The format of these two table files matches that of the tables in the paper (tables 1 and 2).

However, to generate these tables quickly, the recreate-results.sh script performs fewer samples and runs our benchmarks on smaller inputs than in the paper's tables. For this reason, the results from this script will not generally match the tables in the paper. In particular, our speedups generally increase with increased input sizes. (Instructions to create the full experiments are below).

We also welcome you to perform interactive tests with more demanding parameters, described further below.

All our results reported in the paper were from a 2.26 GHz Intel Mac Pro with 16 GB of RAM running Mac OS X 10.6.8. Our original data can be found in oopals15_data_log/. We measure the time taken to perform calculations both processor intensive and memory intensive. Results may vary greatly depending on the system used. The trends should not vary as much, so we encourage reviewers to consider speedups rather than time taken.

  1. (Optional) Recreate the full experiments we reported in our paper.

    • Run the script above with the full option:

      recreate-results.sh full

    • Unlike the short version described above, this invocation of the script (using full) will take most of a day to run, and will require different VM settings. In particular, you'll need to change settings on the VM to allow 8 GB of memory (the default is 4 GB).

    • Our original raw data is in oopals15_data_log/

  2. Let us know if you have any trouble!

Step by step guide to Adapton's OOPSLA'15 Artifact

The Getting Started guide above automatically collects experimental data and re-creates tables from the paper. This section explains how to run individual experiments manually, and explores the other content of the VM image.

Manual Experiments

List-based (and Tree-based) Tests

The test script we ran above is script/test-oopsla15.sh. This script begins with a list of options, which can be edited manually.

The following sequence will generate results:

[guest@ic ~]$ cd adapton.ocaml/

[guest@ic adapton.ocaml]$ ./experiment.native --experiment Rope_mergesort_lazyrecalc --0 --r --num-changes 1 --n 50000

[guest@ic adapton.ocaml]$ ./experiment.native --experiment Rope_mergesort_name --0 --r --num-changes 1 --n 50000

Try using --help for help:

[guest@ic adapton.ocaml]$ ./experiment.native --help

For more details, see our supplementary material.

The tests above consist of larger input sizes than those reported in the paper. Each invocation only performs a single sample. We see that Non-Adapton ('lazyrecalc') takes much less time to generate the initial list, but far more time to make an incremental change than Adapton ('name'). The output on screen is sufficient to see a difference; the full measurements can be found in an output file:

[guest@ic adapton.ocaml]$ cd out/

[guest@ic adapton.ocaml]$ tail experiments.csv

Here each test has a line for initial construction, one for each change made, and one for final heap size. The time is the second floating point number (the first one with some decimal digits).

IMP-based Tests

The imp test script that generates data for table2 is test.py. You can edit the common parameters at the top:

[guest@ic ~]$ cd ~/incremental-computation

[guest@ic incremental-computation]$ nano test.py

Nano has common commands listed at the bottom. Press control-x to exit and y [enter] to save your work.

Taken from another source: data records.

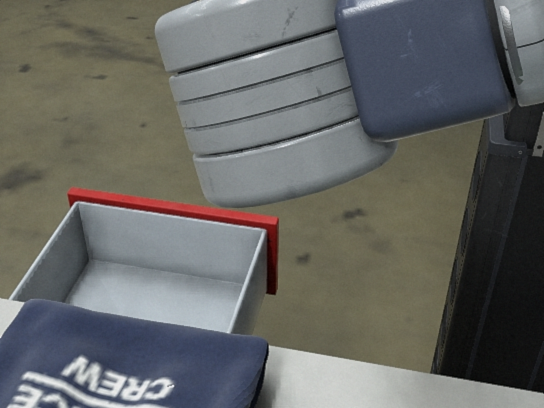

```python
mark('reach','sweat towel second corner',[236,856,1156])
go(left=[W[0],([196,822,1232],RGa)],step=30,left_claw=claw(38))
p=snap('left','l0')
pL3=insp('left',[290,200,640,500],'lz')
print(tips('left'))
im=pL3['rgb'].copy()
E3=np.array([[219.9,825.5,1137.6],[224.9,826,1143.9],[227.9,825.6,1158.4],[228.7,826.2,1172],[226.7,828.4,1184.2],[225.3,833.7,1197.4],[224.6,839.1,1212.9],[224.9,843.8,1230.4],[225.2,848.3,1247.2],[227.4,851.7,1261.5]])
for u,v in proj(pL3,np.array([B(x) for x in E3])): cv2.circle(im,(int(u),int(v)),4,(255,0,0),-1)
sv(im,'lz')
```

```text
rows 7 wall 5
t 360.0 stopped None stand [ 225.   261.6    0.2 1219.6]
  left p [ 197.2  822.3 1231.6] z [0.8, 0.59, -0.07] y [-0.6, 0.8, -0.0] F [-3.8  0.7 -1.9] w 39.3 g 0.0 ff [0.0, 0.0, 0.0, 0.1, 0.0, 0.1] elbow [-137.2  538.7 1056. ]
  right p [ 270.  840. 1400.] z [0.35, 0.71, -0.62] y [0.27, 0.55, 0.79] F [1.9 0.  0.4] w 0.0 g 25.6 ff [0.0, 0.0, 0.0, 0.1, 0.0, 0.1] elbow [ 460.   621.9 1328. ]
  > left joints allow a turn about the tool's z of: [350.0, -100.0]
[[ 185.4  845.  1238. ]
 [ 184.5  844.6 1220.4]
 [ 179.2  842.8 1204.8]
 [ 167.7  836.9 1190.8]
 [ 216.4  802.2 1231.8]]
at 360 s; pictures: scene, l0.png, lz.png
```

The parameters at the top are set to run simpler tests that finish quickly.array_size and intl_input must be powers of 2. The second group of parameters are the ones used in the paper submission. This script is run as part of the test set above. You can call it as above, or add a parameter to run the longer set of tests reproduce-results.sh full. This will take many hours, though.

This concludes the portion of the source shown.